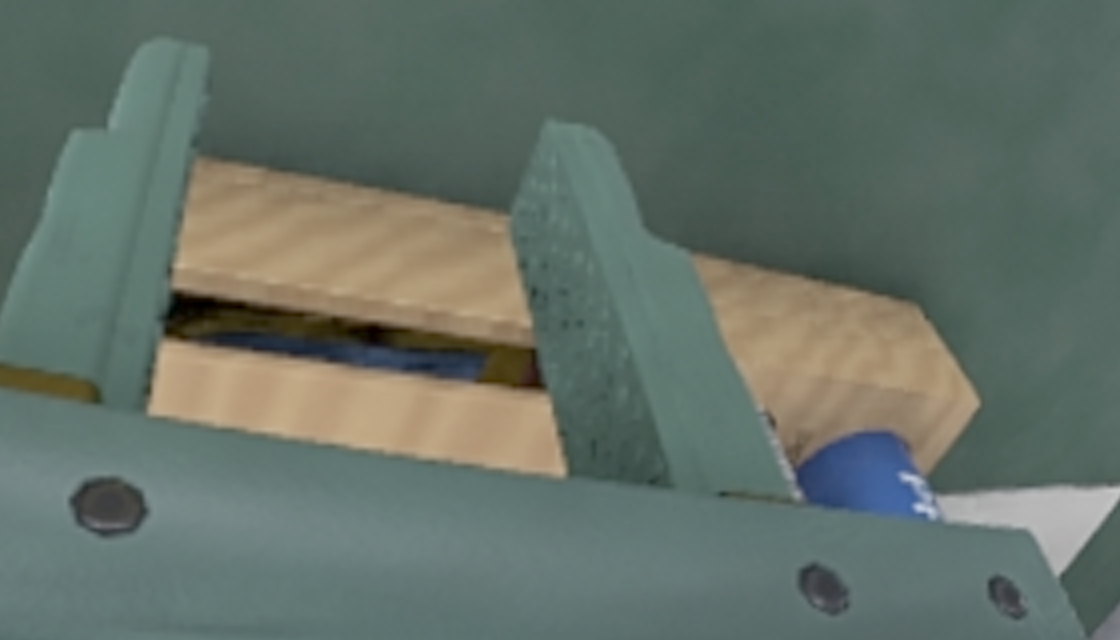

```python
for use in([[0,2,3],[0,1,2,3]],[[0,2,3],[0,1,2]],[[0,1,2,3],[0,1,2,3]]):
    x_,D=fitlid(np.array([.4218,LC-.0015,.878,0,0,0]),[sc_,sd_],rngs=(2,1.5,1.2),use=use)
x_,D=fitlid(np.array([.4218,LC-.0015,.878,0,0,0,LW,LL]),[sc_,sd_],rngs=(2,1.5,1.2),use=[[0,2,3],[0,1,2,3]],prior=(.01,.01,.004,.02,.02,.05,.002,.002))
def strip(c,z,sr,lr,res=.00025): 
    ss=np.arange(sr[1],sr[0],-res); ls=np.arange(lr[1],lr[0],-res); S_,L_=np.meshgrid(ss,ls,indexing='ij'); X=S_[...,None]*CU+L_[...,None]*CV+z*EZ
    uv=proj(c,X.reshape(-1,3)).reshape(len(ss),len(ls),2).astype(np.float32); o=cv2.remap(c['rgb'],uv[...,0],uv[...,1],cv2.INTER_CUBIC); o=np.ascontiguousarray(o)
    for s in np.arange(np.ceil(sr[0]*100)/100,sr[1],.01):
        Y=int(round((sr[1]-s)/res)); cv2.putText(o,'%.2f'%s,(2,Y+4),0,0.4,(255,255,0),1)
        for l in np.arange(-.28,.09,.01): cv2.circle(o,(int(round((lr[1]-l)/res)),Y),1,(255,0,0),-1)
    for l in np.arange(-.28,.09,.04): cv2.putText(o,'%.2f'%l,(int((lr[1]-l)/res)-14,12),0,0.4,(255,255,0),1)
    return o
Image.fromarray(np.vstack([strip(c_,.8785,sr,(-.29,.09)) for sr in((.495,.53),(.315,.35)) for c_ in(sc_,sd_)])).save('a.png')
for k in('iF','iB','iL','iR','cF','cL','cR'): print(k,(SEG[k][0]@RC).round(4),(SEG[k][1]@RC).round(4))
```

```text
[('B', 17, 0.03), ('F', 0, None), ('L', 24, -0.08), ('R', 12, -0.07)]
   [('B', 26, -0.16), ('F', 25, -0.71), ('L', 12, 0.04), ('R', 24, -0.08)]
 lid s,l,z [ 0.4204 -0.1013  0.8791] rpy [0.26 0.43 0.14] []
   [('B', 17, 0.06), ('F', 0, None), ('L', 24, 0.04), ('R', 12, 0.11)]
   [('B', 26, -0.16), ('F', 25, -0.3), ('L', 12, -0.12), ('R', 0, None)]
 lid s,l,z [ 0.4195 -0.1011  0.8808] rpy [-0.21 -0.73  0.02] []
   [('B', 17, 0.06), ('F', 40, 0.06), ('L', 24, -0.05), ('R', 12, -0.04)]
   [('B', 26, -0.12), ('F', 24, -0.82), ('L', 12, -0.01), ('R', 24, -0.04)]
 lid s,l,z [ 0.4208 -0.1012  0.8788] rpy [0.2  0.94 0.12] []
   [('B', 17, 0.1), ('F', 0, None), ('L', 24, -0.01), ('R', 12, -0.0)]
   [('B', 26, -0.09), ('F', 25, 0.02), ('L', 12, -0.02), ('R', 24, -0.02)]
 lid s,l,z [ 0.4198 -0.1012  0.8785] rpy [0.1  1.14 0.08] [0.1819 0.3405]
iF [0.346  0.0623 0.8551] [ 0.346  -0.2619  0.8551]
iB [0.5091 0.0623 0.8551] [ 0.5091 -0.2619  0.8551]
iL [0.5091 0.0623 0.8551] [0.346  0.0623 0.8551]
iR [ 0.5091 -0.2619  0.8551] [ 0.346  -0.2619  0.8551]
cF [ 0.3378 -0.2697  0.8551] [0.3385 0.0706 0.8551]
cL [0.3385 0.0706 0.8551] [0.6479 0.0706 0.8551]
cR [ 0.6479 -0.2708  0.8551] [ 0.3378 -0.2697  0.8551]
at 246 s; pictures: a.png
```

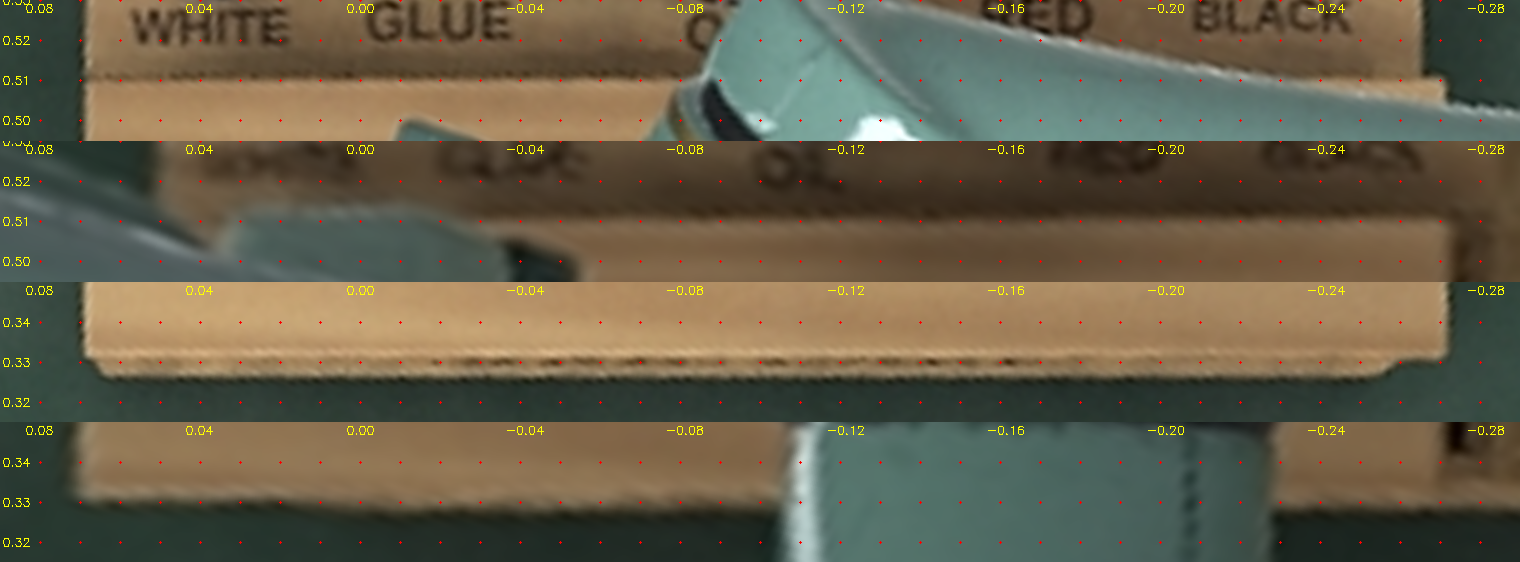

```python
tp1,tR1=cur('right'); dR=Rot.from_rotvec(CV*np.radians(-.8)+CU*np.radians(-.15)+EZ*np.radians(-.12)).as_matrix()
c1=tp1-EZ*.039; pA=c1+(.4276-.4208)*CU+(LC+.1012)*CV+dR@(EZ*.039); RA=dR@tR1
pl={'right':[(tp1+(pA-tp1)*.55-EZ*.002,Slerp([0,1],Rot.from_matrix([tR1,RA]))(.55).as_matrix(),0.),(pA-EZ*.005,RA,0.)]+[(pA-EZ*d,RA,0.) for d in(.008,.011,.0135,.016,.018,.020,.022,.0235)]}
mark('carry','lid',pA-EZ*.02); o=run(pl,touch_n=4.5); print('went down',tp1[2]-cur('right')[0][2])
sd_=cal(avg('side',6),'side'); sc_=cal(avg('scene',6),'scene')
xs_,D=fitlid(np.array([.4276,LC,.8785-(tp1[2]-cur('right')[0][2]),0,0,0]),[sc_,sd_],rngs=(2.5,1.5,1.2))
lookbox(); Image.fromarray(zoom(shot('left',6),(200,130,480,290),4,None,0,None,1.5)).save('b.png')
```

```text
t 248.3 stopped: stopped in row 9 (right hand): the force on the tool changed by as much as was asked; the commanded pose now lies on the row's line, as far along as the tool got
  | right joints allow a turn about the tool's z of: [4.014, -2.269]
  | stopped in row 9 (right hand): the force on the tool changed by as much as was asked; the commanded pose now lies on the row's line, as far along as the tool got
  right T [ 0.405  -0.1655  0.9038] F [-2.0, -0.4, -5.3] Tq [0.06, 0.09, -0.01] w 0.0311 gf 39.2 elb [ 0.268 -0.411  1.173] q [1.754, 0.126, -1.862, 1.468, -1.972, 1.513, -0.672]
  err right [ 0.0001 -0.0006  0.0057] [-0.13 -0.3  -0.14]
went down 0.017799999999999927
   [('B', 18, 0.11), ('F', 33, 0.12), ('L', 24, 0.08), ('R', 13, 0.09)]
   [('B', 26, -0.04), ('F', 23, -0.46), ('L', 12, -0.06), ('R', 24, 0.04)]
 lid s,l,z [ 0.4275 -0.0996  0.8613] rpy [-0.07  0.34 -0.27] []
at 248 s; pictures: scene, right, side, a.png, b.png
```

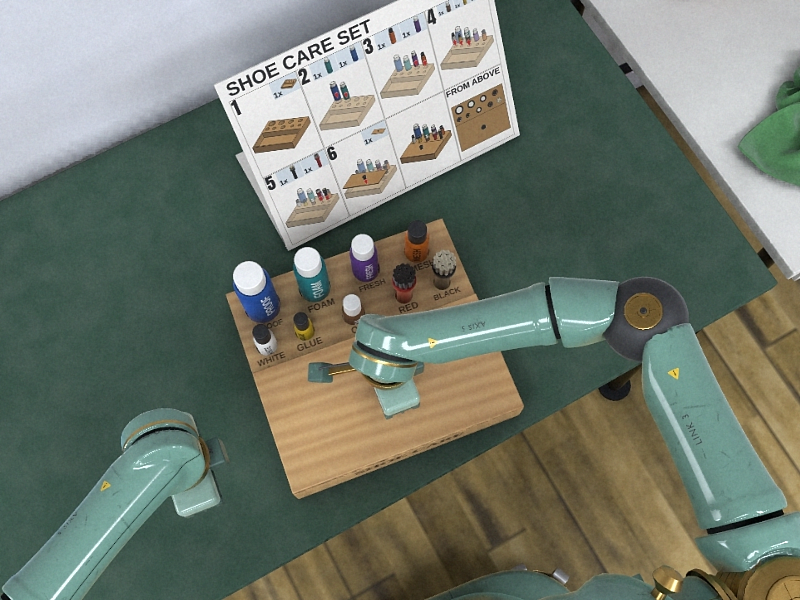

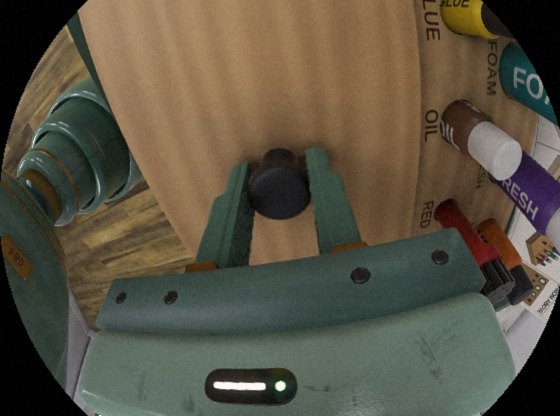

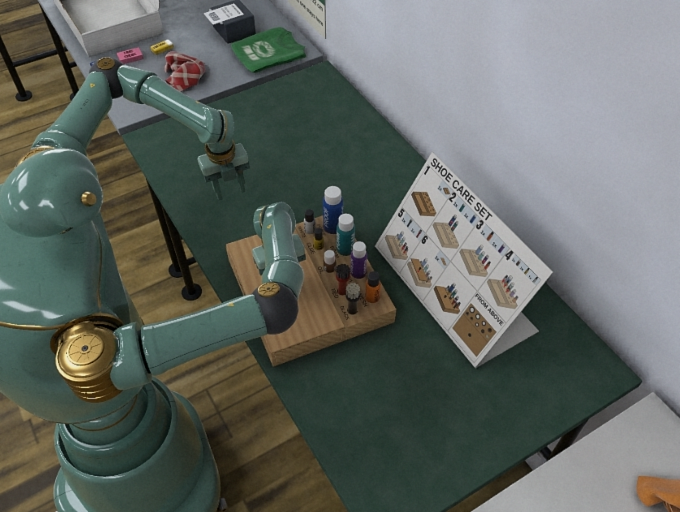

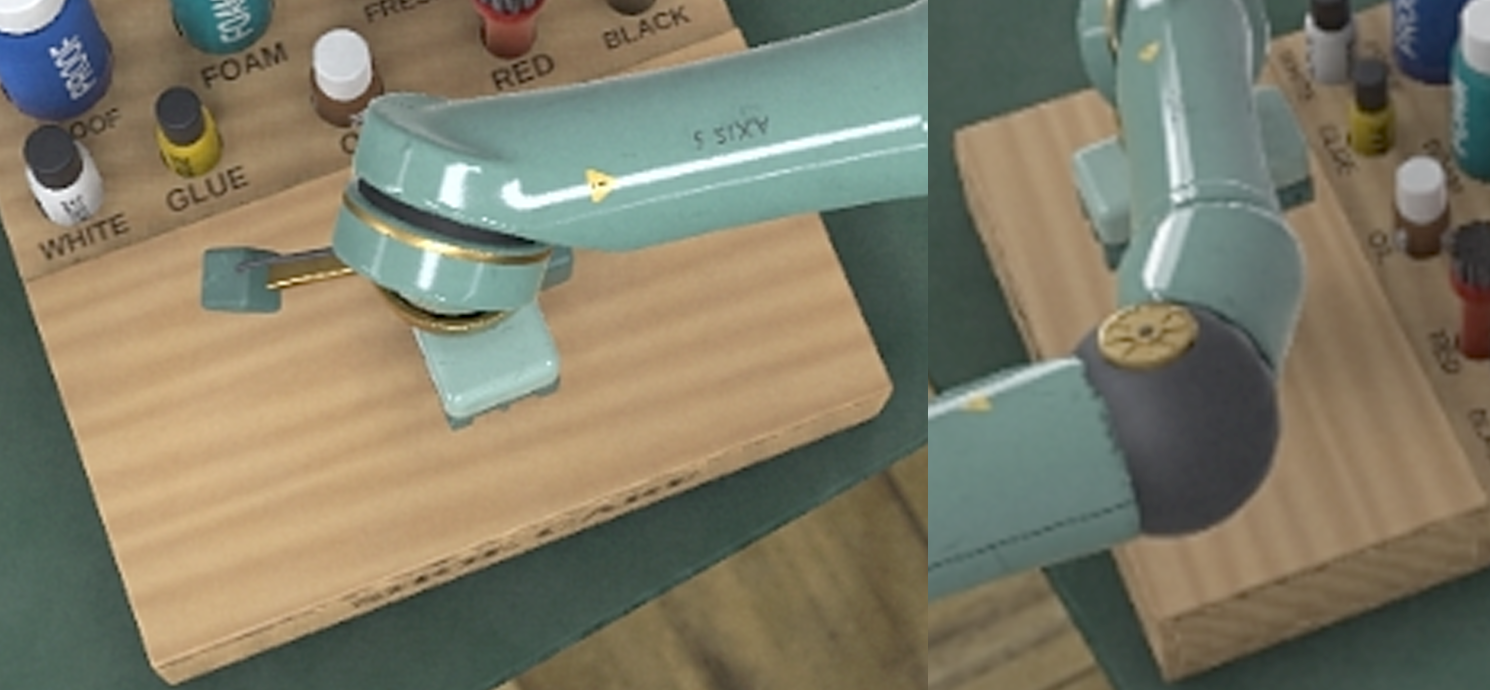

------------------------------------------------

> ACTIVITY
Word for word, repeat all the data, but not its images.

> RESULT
```python
for use in([[0,2,3],[0,1,2,3]],[[0,2,3],[0,1,2]],[[0,1,2,3],[0,1,2,3]]):
    x_,D=fitlid(np.array([.4218,LC-.0015,.878,0,0,0]),[sc_,sd_],rngs=(2,1.5,1.2),use=use)
x_,D=fitlid(np.array([.4218,LC-.0015,.878,0,0,0,LW,LL]),[sc_,sd_],rngs=(2,1.5,1.2),use=[[0,2,3],[0,1,2,3]],prior=(.01,.01,.004,.02,.02,.05,.002,.002))
def strip(c,z,sr,lr,res=.00025): 
    ss=np.arange(sr[1],sr[0],-res); ls=np.arange(lr[1],lr[0],-res); S_,L_=np.meshgrid(ss,ls,indexing='ij'); X=S_[...,None]*CU+L_[...,None]*CV+z*EZ
    uv=proj(c,X.reshape(-1,3)).reshape(len(ss),len(ls),2).astype(np.float32); o=cv2.remap(c['rgb'],uv[...,0],uv[...,1],cv2.INTER_CUBIC); o=np.ascontiguousarray(o)
    for s in np.arange(np.ceil(sr[0]*100)/100,sr[1],.01):
        Y=int(round((sr[1]-s)/res)); cv2.putText(o,'%.2f'%s,(2,Y+4),0,0.4,(255,255,0),1)
        for l in np.arange(-.28,.09,.01): cv2.circle(o,(int(round((lr[1]-l)/res)),Y),1,(255,0,0),-1)
    for l in np.arange(-.28,.09,.04): cv2.putText(o,'%.2f'%l,(int((lr[1]-l)/res)-14,12),0,0.4,(255,255,0),1)
    return o
Image.fromarray(np.vstack([strip(c_,.8785,sr,(-.29,.09)) for sr in((.495,.53),(.315,.35)) for c_ in(sc_,sd_)])).save('a.png')
for k in('iF','iB','iL','iR','cF','cL','cR'): print(k,(SEG[k][0]@RC).round(4),(SEG[k][1]@RC).round(4))
```

```text
[('B', 17, 0.03), ('F', 0, None), ('L', 24, -0.08), ('R', 12, -0.07)]
   [('B', 26, -0.16), ('F', 25, -0.71), ('L', 12, 0.04), ('R', 24, -0.08)]
 lid s,l,z [ 0.4204 -0.1013  0.8791] rpy [0.26 0.43 0.14] []
   [('B', 17, 0.06), ('F', 0, None), ('L', 24, 0.04), ('R', 12, 0.11)]
   [('B', 26, -0.16), ('F', 25, -0.3), ('L', 12, -0.12), ('R', 0, None)]
 lid s,l,z [ 0.4195 -0.1011  0.8808] rpy [-0.21 -0.73  0.02] []
   [('B', 17, 0.06), ('F', 40, 0.06), ('L', 24, -0.05), ('R', 12, -0.04)]
   [('B', 26, -0.12), ('F', 24, -0.82), ('L', 12, -0.01), ('R', 24, -0.04)]
 lid s,l,z [ 0.4208 -0.1012  0.8788] rpy [0.2  0.94 0.12] []
   [('B', 17, 0.1), ('F', 0, None), ('L', 24, -0.01), ('R', 12, -0.0)]
   [('B', 26, -0.09), ('F', 25, 0.02), ('L', 12, -0.02), ('R', 24, -0.02)]
 lid s,l,z [ 0.4198 -0.1012  0.8785] rpy [0.1  1.14 0.08] [0.1819 0.3405]
iF [0.346  0.0623 0.8551] [ 0.346  -0.2619  0.8551]
iB [0.5091 0.0623 0.8551] [ 0.5091 -0.2619  0.8551]
iL [0.5091 0.0623 0.8551] [0.346  0.0623 0.8551]
iR [ 0.5091 -0.2619  0.8551] [ 0.346  -0.2619  0.8551]
cF [ 0.3378 -0.2697  0.8551] [0.3385 0.0706 0.8551]
cL [0.3385 0.0706 0.8551] [0.6479 0.0706 0.8551]
cR [ 0.6479 -0.2708  0.8551] [ 0.3378 -0.2697  0.8551]
at 246 s; pictures: a.png
```


```python
tp1,tR1=cur('right'); dR=Rot.from_rotvec(CV*np.radians(-.8)+CU*np.radians(-.15)+EZ*np.radians(-.12)).as_matrix()
c1=tp1-EZ*.039; pA=c1+(.4276-.4208)*CU+(LC+.1012)*CV+dR@(EZ*.039); RA=dR@tR1
pl={'right':[(tp1+(pA-tp1)*.55-EZ*.002,Slerp([0,1],Rot.from_matrix([tR1,RA]))(.55).as_matrix(),0.),(pA-EZ*.005,RA,0.)]+[(pA-EZ*d,RA,0.) for d in(.008,.011,.0135,.016,.018,.020,.022,.0235)]}
mark('carry','lid',pA-EZ*.02); o=run(pl,touch_n=4.5); print('went down',tp1[2]-cur('right')[0][2])
sd_=cal(avg('side',6),'side'); sc_=cal(avg('scene',6),'scene')
xs_,D=fitlid(np.array([.4276,LC,.8785-(tp1[2]-cur('right')[0][2]),0,0,0]),[sc_,sd_],rngs=(2.5,1.5,1.2))
lookbox(); Image.fromarray(zoom(shot('left',6),(200,130,480,290),4,None,0,None,1.5)).save('b.png')
```

```text
t 248.3 stopped: stopped in row 9 (right hand): the force on the tool changed by as much as was asked; the commanded pose now lies on the row's line, as far along as the tool got
  | right joints allow a turn about the tool's z of: [4.014, -2.269]
  | stopped in row 9 (right hand): the force on the tool changed by as much as was asked; the commanded pose now lies on the row's line, as far along as the tool got
  right T [ 0.405  -0.1655  0.9038] F [-2.0, -0.4, -5.3] Tq [0.06, 0.09, -0.01] w 0.0311 gf 39.2 elb [ 0.268 -0.411  1.173] q [1.754, 0.126, -1.862, 1.468, -1.972, 1.513, -0.672]
  err right [ 0.0001 -0.0006  0.0057] [-0.13 -0.3  -0.14]
went down 0.017799999999999927
   [('B', 18, 0.11), ('F', 33, 0.12), ('L', 24, 0.08), ('R', 13, 0.09)]
   [('B', 26, -0.04), ('F', 23, -0.46), ('L', 12, -0.06), ('R', 24, 0.04)]
 lid s,l,z [ 0.4275 -0.0996  0.8613] rpy [-0.07  0.34 -0.27] []
at 248 s; pictures: scene, right, side, a.png, b.png
```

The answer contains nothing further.